Zweiter Akt: Die Bühne wurde gedreht, und jetzt geht‘s backstage im Slapstick ab. Jetzt sind die Wer-mit-wem-Fragen innerhalb des Ensembles spannender. Da geht’s noch turbulenter durcheinander als frontstage.
Zwischen den Geissens und Dallas
Dritter Akt - Akt eins und zwei in einem: Hier wird’s völlig irre, der mittlerweile besoffenen Putzfrau sei Dank. Alle agieren gruppendynamisch wie bühnentechnisch nur noch über- und durchgedreht. Und erst die Kostüme! 80er Jahre- Neureichen-Chic im pornös sterilen Interieur mit knallroter Sofalandschaft und abstrakter "Kunst" vor Natursteinwandtapete. "Die Geissens", Kölner Proll-Version der im Röhrenfernseher laufenden US-Serie "Dallas", lassen grüßen.
Hinreißende Schauspieler, ein rundum tolles Ensemble, was da zweieinhalb Stunden auf der Bühne selbstreferentiell herumtobt. Keine Sekunde Langeweile. Der Trick liegt in der Antithese. Ausgerechnet Sophie von Kessel zum Beispiel, sonst immer das ätherische Wesen per se, spielt hier die bräsige Putzfrau mit ausgestopftem Bauch und Hängebusen, die nicht nur mit ihrer Gebissschiene, sondern auch mit den Sardinen hadert.
"Ich lasse die Sardinen stehn? Oder nein, nein, nein, ich nehme die Sardinen mit." "Du lässt die Sardinen stehn und legst den Hörer auf." "Ja, ich lege den Hörer auf." "Und du lässt die Sardinen stehn." "Ich lasse die Sardinen stehn?" "Du lässt die Sardinen stehn." "Moment, ich lege den Hörer auf und lasse die Sardinen stehn." "Richtig."

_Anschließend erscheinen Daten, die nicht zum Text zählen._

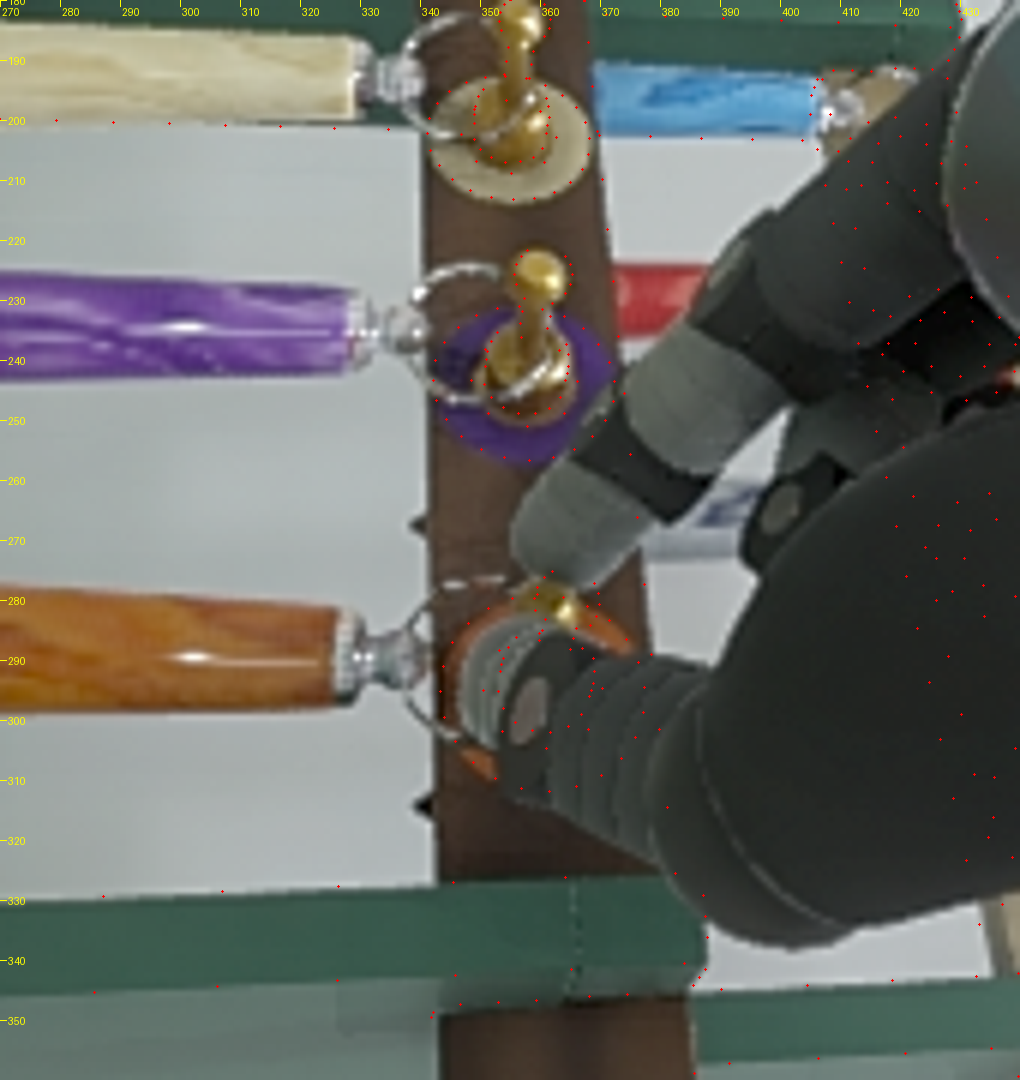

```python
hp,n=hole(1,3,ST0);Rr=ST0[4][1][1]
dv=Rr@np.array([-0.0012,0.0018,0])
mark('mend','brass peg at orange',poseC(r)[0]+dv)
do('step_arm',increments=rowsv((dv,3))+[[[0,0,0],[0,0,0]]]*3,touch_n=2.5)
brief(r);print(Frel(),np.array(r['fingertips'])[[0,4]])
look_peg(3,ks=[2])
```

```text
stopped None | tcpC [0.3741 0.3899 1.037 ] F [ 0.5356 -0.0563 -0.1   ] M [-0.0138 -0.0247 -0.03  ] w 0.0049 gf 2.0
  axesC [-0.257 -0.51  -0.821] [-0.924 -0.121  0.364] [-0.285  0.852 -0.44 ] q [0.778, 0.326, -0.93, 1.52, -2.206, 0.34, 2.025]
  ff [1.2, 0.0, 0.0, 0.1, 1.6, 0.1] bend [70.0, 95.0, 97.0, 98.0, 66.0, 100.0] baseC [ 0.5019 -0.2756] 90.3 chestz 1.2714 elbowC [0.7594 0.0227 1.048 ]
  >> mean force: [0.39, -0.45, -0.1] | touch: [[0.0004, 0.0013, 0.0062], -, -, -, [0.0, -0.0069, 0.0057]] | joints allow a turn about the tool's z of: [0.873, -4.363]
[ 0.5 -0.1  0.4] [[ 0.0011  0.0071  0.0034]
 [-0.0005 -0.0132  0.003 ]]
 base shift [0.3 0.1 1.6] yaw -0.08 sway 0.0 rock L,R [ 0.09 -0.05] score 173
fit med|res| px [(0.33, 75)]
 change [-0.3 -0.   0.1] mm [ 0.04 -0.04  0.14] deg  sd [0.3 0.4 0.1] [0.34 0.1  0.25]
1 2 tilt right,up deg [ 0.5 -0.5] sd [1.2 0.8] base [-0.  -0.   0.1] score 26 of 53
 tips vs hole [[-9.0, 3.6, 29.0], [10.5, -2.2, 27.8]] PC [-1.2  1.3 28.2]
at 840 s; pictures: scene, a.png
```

Abschied vom Theater-Berserker
Es ist dieser nicht fassbare Mehrwert über den bloßen Boulevard hinaus, diese inszenierte Antithese, was den Wiedererkennungswert beim Publikum schafft. Kleinteilig genau, präzise bis zum Wimpernschlag, durchchoreografiert auf Tempo und Rhythmus. Eigentlich alles so, wie er auch den "Faust" oder "Don Carlos" inszeniert. Martin Kusej ist immer noch ein Berserker, ein - kein Widerspruch - sensibler Frauenversteher, der seine Leidenschaft fürs sinnlich erfahrbare Theater mit einem absoluten Anspruch an sich und alle Mitwirkende verbindet.

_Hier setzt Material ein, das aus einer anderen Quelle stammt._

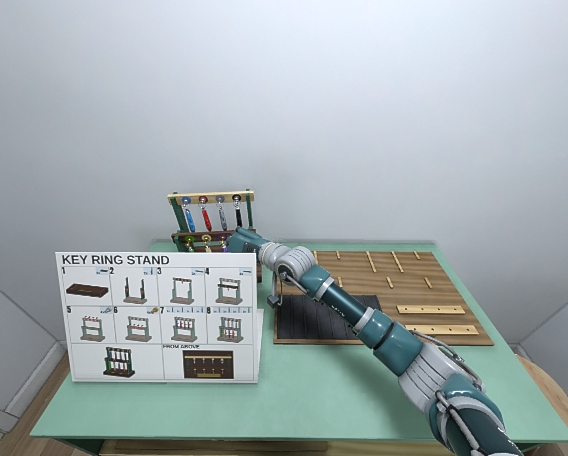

"Ich bin manchmal sehr positiv überrascht und erfreut, wie langmütig das Publikum hier ist. Also, ich würd viel weniger ins Theater gehen, weil’s mich ärgert, weil ich’s nicht wirklich total gelungen finde. Ich möchte immer das Maximale herausholen."
Abschied von so einem kann sehr traurig sein. Der Vollblut-Theatermensch Kusej muss nichts mehr beweisen. Und hat doch mit einer unglaublich überzogenen Leichtigkeit des Seins zum Abschluss auch noch die Klamotte geadelt. "Der nackte Wahnsinn" ist seine Liebeserklärung ans Theater. Es geht um Alles. Ein riesiger Spaß. Perfekt auf den Punkt inszeniert, grandios gespielt. Tosender Jubel. Der Regisseur, ganz bei sich, verneigt sich. Und entlässt das Bayerische Staatsschauspiel in Discotaumel. Wahrlich kein Grund, unglücklich zu sein.